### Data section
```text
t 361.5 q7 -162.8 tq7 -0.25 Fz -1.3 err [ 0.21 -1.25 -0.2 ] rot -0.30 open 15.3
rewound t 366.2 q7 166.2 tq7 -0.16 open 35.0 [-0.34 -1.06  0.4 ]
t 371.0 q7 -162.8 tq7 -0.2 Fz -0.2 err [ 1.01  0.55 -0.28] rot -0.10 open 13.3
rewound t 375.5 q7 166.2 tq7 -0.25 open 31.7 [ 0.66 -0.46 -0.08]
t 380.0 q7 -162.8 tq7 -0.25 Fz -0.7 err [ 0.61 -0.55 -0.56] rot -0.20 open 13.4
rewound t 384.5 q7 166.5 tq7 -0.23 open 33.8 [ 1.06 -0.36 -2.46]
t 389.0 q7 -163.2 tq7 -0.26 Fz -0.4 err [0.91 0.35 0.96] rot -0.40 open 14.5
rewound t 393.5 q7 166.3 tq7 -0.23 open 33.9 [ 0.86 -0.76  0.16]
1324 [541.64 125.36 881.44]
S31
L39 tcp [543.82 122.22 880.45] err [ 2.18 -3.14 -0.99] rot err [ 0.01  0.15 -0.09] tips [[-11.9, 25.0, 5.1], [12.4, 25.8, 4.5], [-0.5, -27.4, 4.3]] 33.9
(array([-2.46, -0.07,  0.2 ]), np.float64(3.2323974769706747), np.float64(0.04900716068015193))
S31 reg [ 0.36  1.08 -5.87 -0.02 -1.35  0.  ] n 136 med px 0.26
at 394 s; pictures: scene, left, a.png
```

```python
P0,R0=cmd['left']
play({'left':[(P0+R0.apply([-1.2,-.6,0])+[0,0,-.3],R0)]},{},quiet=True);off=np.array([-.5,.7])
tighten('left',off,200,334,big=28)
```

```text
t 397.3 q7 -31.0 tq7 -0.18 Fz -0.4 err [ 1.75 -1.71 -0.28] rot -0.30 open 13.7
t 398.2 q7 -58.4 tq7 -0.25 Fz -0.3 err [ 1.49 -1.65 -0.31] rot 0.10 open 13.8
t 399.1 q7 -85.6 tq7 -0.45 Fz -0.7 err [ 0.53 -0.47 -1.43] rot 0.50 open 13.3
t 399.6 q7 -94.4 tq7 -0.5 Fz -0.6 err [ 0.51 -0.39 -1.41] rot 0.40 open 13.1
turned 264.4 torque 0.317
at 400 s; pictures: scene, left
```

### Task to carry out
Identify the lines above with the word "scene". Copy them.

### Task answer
at 394 s; pictures: scene, left, a.png
at 400 s; pictures: scene, left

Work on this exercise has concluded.